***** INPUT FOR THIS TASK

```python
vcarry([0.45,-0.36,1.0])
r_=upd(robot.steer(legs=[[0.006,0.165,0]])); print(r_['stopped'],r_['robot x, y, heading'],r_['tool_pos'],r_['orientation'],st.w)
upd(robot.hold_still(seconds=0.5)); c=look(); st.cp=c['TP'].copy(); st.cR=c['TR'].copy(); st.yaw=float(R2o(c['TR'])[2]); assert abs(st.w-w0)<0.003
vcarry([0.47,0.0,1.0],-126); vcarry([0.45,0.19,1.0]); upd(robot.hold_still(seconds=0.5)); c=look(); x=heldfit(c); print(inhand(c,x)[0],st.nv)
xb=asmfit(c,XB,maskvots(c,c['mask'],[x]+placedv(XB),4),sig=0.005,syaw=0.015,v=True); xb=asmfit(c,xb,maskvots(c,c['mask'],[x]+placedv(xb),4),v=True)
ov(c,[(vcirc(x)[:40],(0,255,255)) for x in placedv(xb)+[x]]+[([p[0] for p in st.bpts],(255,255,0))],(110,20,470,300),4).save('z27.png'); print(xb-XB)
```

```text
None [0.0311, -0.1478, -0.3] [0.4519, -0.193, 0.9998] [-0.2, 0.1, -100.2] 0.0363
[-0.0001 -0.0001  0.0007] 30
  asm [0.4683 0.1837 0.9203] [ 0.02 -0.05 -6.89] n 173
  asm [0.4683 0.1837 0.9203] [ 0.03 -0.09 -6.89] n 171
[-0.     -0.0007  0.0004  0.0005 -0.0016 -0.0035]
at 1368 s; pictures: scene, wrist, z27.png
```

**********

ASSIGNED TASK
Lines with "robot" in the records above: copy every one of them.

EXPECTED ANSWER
r_=upd(robot.steer(legs=[[0.006,0.165,0]])); print(r_['stopped'],r_['robot x, y, heading'],r_['tool_pos'],r_['orientation'],st.w)
upd(robot.hold_still(seconds=0.5)); c=look(); st.cp=c['TP'].copy(); st.cR=c['TR'].copy(); st.yaw=float(R2o(c['TR'])[2]); assert abs(st.w-w0)<0.003
vcarry([0.47,0.0,1.0],-126); vcarry([0.45,0.19,1.0]); upd(robot.hold_still(seconds=0.5)); c=look(); x=heldfit(c); print(inhand(c,x)[0],st.nv)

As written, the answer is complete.